WaBetaInfo claimed that Meta-owned WhatsApp always safeguards its customers’ privacy and has revealed new security features to provide an additional layer of anonymity.

The new features include account protection, device verification, and automatic security codes, which would allow users to prevent unauthorized access to accounts and defend against mobile device infection, according to the app-tracking website.

The improvements, dubbed account security features, will be implemented in the app over the next few months. They will be made available to everyone in the future.

WhatsApp unveiled the new features while emphasizing the necessity of two-factor authentication and end-to-end encrypted backups. These can be turned on and off by the users.

Account protection, a new feature, is critical since it prevents unauthorized attempts to move WhatsApp accounts to another device.

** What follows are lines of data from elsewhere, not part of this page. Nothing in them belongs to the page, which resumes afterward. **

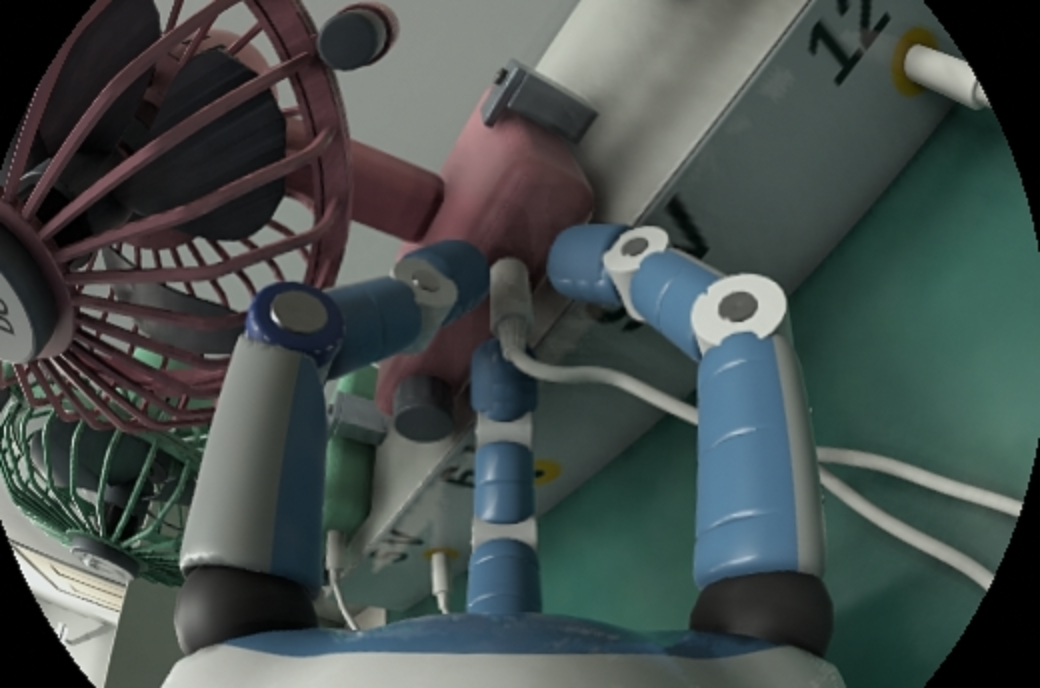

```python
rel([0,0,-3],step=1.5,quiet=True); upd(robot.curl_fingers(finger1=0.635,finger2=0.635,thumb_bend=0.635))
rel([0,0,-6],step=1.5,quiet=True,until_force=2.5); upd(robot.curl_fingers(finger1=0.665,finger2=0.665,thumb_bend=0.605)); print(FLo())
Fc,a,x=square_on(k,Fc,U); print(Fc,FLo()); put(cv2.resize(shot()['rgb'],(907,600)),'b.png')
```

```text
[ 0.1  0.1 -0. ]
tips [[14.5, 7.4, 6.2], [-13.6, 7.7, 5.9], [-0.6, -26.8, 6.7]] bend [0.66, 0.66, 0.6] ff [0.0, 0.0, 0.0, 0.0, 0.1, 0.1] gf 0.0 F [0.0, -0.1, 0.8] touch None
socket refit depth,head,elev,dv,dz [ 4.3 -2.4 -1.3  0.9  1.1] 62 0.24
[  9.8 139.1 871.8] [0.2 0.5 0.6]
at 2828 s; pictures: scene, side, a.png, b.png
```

This would prevent hackers from gaining access to the accounts.

Users will be needed to verify their account from their previous device before moving it to a new device using this service.

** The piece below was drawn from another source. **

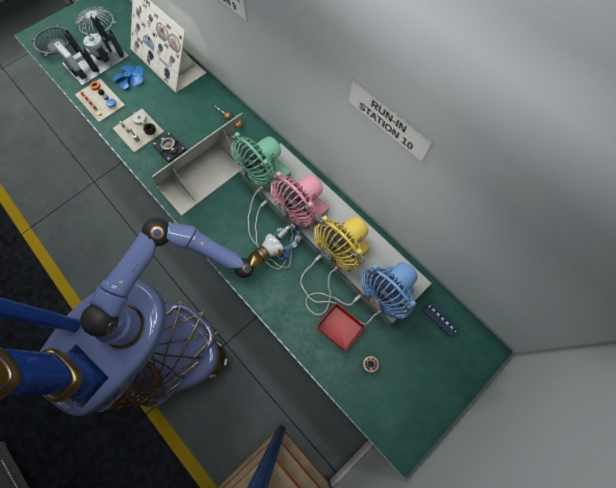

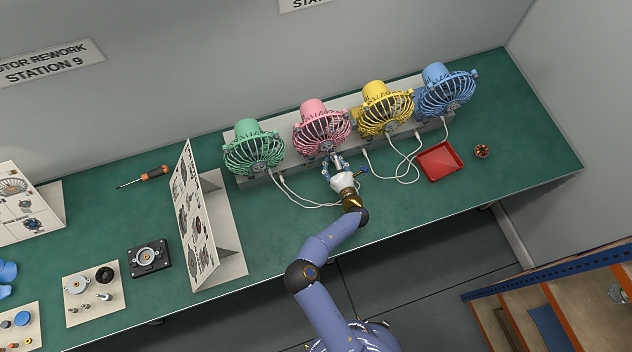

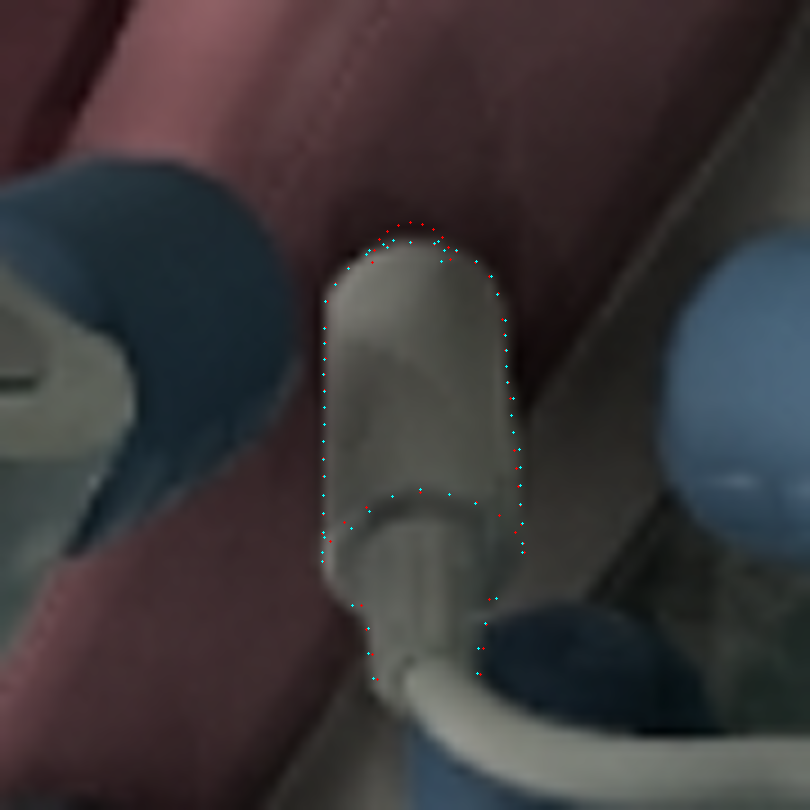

The second feature is device verification, which prevents mobile device malware from sending unwanted messages using someone’s WhatsApp account.

 
“WhatsApp has added checks to authenticate user accounts in order to protect them if their device is compromised,” according to the app tracker.

The third element is security codes, which would make the entire verification procedure simpler and more accessible to users. The procedure would include key transparency, which would “allow users to automatically verify their secure connection when clicking on the encryption tab.”

These functionalities will be available for both Android and iOS devices. They may be available for beta testing soon.

Kevin Lewi, a Meta research scientist, highlighted the messaging app’s plans to implement key transparency in a Twitter thread.

WhatsApp values its users’ privacy, according to Lewi, adding that “we want to simultaneously keep a publicly-auditable log, but in a privacy-preserving way so that nothing is exposed – not even any metadata such as patterns of how often individuals update keys.”